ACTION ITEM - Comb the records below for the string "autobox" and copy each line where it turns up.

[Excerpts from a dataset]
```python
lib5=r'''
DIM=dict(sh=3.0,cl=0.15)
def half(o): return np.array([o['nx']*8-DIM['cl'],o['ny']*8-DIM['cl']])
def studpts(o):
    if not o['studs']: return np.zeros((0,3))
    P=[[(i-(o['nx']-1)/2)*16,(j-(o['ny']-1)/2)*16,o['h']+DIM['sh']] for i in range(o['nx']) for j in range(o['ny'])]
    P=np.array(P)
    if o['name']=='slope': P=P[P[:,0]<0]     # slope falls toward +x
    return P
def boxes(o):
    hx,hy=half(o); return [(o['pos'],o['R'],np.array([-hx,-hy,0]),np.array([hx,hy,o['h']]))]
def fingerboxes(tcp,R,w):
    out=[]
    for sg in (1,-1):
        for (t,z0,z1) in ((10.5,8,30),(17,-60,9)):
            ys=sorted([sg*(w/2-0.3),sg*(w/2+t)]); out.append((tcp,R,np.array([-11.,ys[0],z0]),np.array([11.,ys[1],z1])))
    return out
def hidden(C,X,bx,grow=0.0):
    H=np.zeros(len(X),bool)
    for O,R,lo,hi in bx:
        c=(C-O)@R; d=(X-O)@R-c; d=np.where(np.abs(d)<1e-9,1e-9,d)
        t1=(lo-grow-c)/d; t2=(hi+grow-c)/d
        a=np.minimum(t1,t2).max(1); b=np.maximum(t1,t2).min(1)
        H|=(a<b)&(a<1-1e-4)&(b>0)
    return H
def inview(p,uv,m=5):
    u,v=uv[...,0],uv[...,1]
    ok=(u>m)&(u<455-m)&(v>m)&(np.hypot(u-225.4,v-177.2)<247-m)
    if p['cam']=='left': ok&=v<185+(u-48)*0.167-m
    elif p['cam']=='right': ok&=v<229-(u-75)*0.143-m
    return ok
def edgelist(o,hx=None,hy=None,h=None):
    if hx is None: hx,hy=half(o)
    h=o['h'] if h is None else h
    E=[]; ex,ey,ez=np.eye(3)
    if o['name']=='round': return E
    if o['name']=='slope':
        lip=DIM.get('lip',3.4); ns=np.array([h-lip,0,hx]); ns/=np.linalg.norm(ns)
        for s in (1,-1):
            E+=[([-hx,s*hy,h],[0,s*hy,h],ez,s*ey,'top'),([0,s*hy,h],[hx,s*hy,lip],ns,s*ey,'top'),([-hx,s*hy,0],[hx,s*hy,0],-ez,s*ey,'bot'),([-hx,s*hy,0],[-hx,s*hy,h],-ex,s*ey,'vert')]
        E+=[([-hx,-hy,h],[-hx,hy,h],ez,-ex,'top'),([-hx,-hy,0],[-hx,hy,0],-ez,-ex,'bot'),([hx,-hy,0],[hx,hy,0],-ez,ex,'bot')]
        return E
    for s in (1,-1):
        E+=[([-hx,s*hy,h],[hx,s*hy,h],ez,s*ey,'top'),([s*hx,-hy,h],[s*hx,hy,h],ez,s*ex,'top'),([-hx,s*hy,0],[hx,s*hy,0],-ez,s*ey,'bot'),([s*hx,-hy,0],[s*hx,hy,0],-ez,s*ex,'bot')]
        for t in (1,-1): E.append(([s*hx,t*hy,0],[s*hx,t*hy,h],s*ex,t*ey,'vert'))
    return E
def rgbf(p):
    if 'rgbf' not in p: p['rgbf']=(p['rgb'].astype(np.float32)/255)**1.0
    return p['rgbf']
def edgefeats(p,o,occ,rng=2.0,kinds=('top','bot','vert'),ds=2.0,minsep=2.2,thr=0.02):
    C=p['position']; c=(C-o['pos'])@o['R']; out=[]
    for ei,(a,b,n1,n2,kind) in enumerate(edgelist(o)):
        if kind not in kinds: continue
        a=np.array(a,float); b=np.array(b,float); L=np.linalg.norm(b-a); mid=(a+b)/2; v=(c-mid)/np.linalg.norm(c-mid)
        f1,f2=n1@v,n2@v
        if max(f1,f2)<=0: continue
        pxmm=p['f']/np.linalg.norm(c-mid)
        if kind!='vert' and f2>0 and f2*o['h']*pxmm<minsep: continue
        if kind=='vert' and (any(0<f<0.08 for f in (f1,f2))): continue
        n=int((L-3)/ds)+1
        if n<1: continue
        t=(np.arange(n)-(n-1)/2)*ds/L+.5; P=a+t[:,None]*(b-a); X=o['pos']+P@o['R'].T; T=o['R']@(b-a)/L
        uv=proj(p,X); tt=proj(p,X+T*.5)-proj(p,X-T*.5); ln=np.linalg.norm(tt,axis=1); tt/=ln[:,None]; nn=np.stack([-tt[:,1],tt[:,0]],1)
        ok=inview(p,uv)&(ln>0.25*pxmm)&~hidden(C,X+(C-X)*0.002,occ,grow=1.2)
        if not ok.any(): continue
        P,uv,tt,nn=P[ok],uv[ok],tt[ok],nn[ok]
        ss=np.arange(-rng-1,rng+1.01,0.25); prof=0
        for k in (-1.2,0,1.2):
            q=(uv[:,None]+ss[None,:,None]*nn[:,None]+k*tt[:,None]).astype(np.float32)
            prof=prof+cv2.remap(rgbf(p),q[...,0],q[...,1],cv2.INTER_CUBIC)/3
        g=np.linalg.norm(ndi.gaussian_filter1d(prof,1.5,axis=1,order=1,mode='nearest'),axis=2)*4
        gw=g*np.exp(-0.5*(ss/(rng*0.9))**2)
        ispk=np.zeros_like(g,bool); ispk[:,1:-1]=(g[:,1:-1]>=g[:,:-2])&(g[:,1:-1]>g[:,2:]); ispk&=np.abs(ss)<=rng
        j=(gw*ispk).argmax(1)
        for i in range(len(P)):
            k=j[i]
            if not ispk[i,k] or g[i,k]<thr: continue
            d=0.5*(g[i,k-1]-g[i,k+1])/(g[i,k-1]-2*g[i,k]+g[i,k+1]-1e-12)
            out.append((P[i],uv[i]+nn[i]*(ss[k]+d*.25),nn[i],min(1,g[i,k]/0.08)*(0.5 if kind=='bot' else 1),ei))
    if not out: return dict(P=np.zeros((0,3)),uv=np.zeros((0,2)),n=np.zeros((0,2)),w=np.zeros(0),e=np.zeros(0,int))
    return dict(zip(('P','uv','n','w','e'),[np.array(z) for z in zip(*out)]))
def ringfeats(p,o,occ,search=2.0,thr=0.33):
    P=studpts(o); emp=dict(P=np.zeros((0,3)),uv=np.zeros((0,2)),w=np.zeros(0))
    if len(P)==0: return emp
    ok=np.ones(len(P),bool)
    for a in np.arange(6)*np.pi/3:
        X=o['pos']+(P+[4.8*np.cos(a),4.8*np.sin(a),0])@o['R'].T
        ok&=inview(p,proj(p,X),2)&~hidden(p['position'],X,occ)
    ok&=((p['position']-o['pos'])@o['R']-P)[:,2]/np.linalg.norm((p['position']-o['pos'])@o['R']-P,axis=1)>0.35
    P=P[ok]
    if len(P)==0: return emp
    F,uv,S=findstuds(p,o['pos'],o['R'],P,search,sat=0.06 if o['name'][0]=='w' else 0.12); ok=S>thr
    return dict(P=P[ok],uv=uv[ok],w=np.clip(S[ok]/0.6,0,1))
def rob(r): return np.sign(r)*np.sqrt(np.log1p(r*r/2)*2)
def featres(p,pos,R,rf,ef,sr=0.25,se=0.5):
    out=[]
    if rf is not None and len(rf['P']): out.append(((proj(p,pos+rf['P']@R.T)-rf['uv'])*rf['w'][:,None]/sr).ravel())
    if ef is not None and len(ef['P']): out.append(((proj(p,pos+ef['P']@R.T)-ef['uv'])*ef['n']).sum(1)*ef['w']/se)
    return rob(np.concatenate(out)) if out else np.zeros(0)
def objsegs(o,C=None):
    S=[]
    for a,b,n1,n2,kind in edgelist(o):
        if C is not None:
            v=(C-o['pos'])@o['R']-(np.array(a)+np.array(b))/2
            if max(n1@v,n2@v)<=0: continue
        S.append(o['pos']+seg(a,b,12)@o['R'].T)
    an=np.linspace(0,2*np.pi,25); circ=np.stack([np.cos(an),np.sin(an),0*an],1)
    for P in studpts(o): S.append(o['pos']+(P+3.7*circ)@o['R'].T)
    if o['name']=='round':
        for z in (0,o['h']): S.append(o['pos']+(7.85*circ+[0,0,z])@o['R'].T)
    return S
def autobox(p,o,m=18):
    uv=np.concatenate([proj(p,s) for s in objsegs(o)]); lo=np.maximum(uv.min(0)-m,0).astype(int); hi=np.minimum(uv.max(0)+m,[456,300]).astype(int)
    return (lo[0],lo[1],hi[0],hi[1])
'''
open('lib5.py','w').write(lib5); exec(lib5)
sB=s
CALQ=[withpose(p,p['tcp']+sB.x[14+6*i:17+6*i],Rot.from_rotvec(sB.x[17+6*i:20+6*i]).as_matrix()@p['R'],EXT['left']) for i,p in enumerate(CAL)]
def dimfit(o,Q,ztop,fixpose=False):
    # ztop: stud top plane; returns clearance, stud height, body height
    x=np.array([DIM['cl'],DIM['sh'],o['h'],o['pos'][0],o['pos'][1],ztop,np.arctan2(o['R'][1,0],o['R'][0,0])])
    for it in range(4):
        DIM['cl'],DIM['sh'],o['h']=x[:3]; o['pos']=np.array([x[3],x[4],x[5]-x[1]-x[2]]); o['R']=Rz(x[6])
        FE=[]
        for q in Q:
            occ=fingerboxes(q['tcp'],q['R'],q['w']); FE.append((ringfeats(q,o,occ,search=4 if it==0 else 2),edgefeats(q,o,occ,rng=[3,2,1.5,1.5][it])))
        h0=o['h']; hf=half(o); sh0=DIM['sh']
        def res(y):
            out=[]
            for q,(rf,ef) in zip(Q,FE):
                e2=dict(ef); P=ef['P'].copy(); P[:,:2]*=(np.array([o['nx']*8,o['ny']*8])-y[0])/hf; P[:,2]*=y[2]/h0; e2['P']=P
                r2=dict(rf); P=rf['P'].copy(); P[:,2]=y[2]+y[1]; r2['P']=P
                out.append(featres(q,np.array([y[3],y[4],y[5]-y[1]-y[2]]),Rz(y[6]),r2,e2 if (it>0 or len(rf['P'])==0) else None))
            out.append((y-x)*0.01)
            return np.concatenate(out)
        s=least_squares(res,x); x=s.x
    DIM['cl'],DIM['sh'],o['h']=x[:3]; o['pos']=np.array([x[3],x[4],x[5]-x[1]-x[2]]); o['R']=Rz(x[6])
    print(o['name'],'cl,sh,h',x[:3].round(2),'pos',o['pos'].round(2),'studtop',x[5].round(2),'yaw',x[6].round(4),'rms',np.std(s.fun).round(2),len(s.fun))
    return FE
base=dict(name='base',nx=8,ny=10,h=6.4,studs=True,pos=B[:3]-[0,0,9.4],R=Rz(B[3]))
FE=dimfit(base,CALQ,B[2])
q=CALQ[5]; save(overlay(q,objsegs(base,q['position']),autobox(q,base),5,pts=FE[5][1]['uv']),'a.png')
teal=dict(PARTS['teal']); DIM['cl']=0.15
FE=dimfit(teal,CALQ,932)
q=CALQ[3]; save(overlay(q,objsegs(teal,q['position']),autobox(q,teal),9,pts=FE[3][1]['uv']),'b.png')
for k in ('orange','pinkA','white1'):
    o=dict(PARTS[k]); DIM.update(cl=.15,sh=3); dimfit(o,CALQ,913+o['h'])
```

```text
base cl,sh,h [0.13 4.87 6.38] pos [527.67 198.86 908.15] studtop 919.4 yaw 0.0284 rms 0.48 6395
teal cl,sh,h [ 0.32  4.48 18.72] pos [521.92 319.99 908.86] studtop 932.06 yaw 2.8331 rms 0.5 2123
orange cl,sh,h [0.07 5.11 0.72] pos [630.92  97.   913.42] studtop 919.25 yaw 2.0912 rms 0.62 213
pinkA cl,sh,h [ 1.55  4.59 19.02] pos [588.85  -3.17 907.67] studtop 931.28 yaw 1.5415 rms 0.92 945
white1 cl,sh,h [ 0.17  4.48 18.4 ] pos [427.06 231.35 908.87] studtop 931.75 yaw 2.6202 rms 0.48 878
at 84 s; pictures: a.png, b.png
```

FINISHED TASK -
def autobox(p,o,m=18):
q=CALQ[5]; save(overlay(q,objsegs(base,q['position']),autobox(q,base),5,pts=FE[5][1]['uv']),'a.png')
q=CALQ[3]; save(overlay(q,objsegs(teal,q['position']),autobox(q,teal),9,pts=FE[3][1]['uv']),'b.png')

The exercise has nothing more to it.